The Canadian government has chosen to legalize the recreational use of cannabis (marijuana). This differs from medical marijuana use in that it permits Canadians to smoke weed for pleasure.  The stated reasons include: (1) to reduce criminal profits from the sale of marijuana, (2) to reduce marijuana use among young people.

Apart from the basic fact that the Bible advocates for sobriety, and therefore any mind-altering substance for the purpose of recreation is wrong, consider the danger to Canada and the world:

  1. Based on precedent, consumers will argue that other drugs should be legalized too in order to stem criminal enterprise.
  2. Criminals will simply wait for prices to be set for legal marijuana and then sell theirs for less!  Plus, they’ll have greater access to new varieties, a wider market to peddle drugs, and a more open environment to do so.
  3. Criminals will have unfettered access to marijuana and sell it abroad in places where it’s still illegal (virtually everywhere except for Uruguay).
  4. The government will increase its revenues through taxation of the product providing a rationalization and motivation for legalizing other drugs.
  5. More people will be killed on our highways due to cannabis-impaired driving. What apology will the Senate offer to the first victim of their reckless decision?
  6. Courts will require greater access to tax dollars to pay for impaired driving charges. Over 72,000 impaired driving incidents due to alcohol were reported in 2015. The taxpayer-born costs to prosecute more substance-abusers will be staggering.
  7. Police will have to receive more training to test impaired drivers since cannabis highs are harder to test for than alcohol is.
  8. Addictions will rise leading to a call from citizens for taxpayer-funded addiction recovery programs. With the recent shift in society to label all addictions “diseases”, instead of seeing them as character or behavioural issues, this will place an added strain on healthcare costs.
  9. Families will be damaged as addictions increase. While cannabis is less addictive than alcohol, it is still an addictive and unhealthy substance.
  10. Churches will fragment as denominations take different stances on the issue, since many churches now accept as “moral” anything that the law declares as “legal” (i.e. new definitions of marriage).

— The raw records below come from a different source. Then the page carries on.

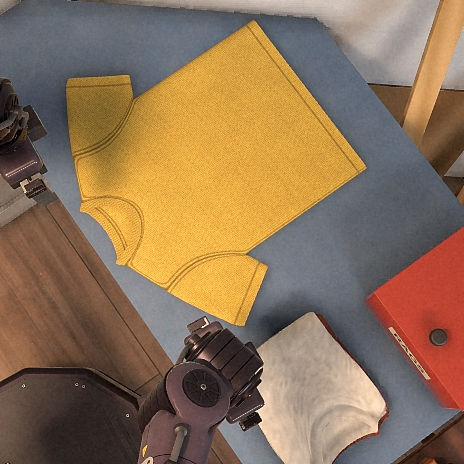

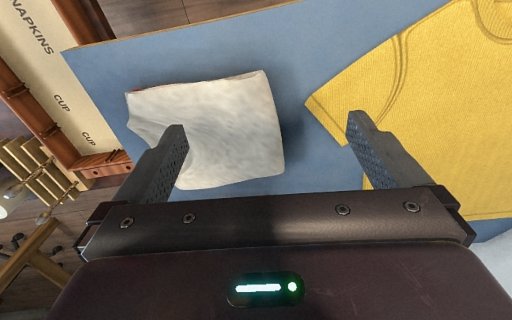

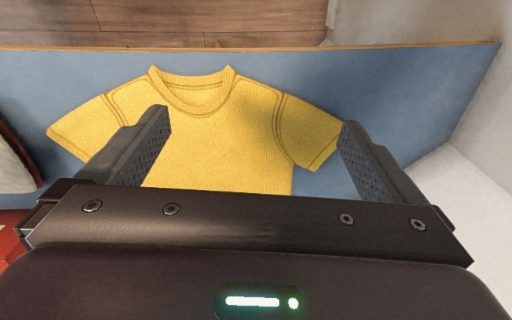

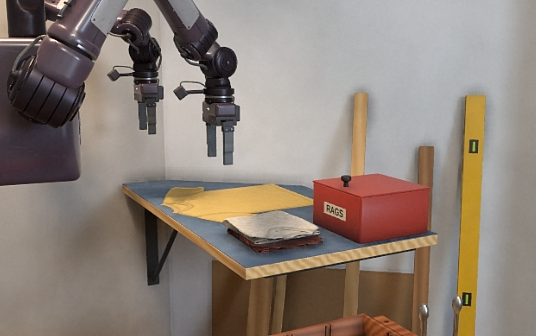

This is another example of a vocal minority getting their way to the detriment of the majority, proof of social immaturity, hedonism trumping historic morality, and a government that shuns religious institutions and decides what is morally right or wrong for us.  It’s a bad move for Canada and her citizens. Into this slippage the church must continue to bear witness to the Gospel and the call of Christ for us to live as aliens and strangers in a perverse world (1 Pet. 2:11).  Let us pray that the Lord will redeem this unfortunate law and further awaken people to the emptiness that comes from seeking satisfaction in anything other than a vibrant relationship with the God who alone satisfies (Ps. 107:9).